The app also moves away from long reviews and instead has Gists, which are the app’s short review format. Gists essentially get users to write a TL;DR version of a review in 200 characters or less. Gists are then turned into an Instagram Stories-like format. Once you’ve created your Gist, you can add additional slides with your favorite quotes, characters or other additional information that you think others might find helpful. In terms of book discovery, the app will surface Gists from readers with similar reading tastes as you.

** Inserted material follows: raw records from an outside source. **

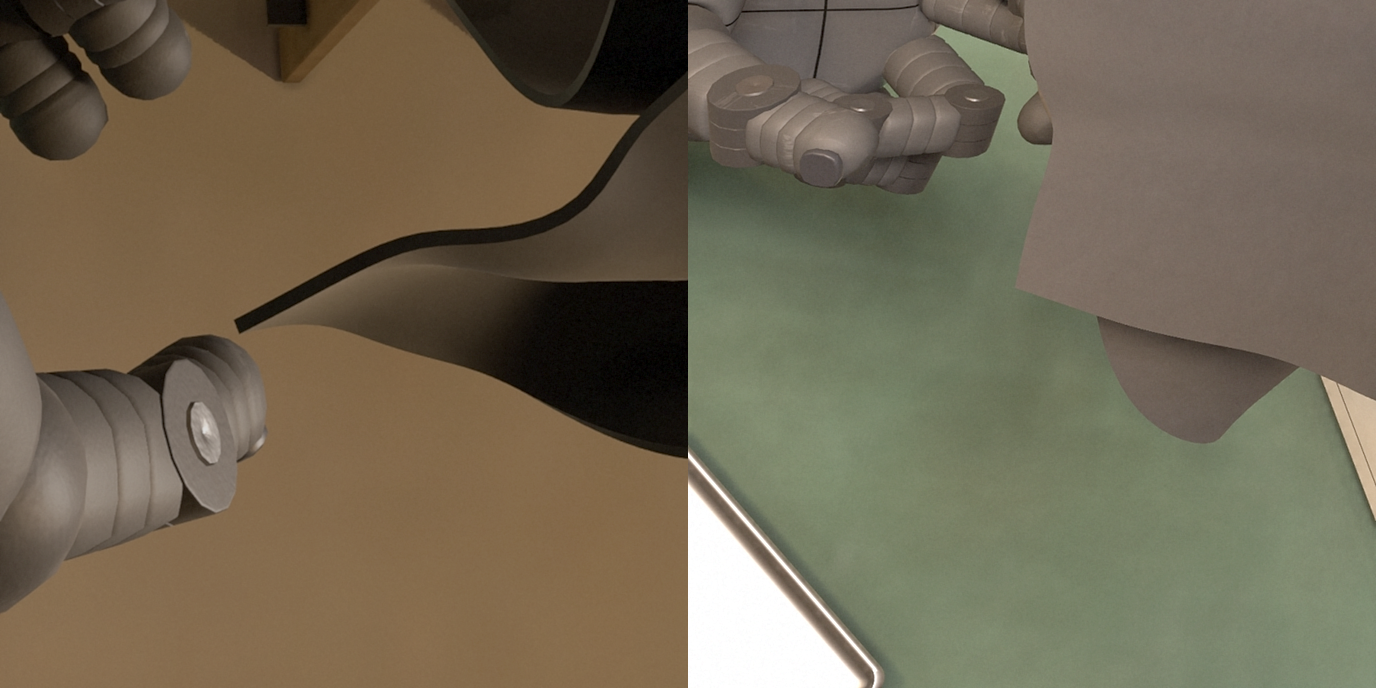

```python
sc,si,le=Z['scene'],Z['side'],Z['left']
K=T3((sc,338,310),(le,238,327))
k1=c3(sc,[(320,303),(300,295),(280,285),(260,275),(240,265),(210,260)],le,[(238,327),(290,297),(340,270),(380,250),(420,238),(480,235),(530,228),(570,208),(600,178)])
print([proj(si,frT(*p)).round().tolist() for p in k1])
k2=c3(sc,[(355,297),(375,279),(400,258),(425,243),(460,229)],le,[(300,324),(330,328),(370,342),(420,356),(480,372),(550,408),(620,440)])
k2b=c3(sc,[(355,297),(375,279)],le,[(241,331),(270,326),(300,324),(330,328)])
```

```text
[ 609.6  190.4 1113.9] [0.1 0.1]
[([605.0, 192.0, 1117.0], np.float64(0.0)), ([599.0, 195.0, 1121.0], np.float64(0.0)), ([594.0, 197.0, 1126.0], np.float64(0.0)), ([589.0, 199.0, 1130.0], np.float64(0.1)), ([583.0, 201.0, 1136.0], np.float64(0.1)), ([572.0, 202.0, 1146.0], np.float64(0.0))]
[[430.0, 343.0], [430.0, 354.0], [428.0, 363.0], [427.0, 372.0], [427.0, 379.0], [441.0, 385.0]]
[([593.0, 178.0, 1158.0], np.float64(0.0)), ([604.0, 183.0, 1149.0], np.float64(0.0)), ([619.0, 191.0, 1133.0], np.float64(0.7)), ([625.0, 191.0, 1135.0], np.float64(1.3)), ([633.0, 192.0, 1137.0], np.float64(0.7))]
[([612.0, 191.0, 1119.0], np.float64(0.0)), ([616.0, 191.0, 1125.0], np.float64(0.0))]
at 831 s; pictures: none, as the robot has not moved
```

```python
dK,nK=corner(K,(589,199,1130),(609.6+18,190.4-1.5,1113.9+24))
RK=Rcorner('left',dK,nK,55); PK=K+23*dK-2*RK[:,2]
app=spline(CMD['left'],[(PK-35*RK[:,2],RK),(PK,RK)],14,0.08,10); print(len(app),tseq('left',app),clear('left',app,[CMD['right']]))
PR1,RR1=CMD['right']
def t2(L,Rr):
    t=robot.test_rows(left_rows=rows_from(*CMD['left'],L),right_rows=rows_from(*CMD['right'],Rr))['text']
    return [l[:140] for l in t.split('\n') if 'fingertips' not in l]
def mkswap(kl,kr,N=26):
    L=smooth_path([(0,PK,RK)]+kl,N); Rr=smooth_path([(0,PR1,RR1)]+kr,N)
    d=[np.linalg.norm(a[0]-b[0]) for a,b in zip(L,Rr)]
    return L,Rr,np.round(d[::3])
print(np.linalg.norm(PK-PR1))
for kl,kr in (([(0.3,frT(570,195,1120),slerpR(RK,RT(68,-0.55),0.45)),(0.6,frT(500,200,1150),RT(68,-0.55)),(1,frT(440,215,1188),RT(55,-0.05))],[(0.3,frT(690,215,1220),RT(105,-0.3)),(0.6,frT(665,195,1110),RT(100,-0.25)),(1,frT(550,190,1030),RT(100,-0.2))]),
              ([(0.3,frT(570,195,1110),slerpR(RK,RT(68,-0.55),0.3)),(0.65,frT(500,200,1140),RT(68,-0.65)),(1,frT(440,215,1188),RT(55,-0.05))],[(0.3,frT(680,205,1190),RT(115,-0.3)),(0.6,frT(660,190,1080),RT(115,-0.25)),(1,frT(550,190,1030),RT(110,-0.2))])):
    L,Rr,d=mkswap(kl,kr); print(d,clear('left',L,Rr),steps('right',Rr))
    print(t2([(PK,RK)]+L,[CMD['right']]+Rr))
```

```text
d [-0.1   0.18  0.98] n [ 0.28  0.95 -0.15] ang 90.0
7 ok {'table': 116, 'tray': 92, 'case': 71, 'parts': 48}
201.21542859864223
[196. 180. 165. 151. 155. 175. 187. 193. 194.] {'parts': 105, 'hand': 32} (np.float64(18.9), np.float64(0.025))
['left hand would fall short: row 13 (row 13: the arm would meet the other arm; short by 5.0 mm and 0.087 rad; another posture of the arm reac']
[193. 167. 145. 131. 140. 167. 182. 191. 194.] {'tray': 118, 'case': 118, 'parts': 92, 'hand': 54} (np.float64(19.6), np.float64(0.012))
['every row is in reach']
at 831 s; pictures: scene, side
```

Readerly is great for people who want to try a unique book discovery platform. The app is free-to-use, and also offers a $2.99 monthly subscription fee for users who want to support the new platform and receive personalized ratings.

TBR Bookshelf

Image Credits: TBR bookshelf

TBR Bookshelf is a fairly new iOS app that is mainly catered toward #BookTok, a popular TikTok sub-community focused on popular books and literature. The app offers a simple and decluttered user interface. Like other book tracking apps, TBR Bookshelf lets you track books you’ve read, want to read and are currently reading. The app’s rating system lets you outline your favorite characters and quotes. You can also note if you reread a book or if you didn’t finish a book at all.

The app has specific rating categories for different genres that go beyond star ratings. For example, if you are rating a self-help book, you can give it separate ratings based on how inspirational and helpful it was. Or, if you’re rating a classic book, you can give it different ratings based on how heartfelt and interesting it was.

TBR Bookshelf is a good app for people who are part of #BookTok, as many of the features are geared toward these users. The app is free-to-use, but also offers a $4.99 monthly subscription that unlocks extra features, including things like seasonal ratings, book playlists and TV show and movie adaption ratings.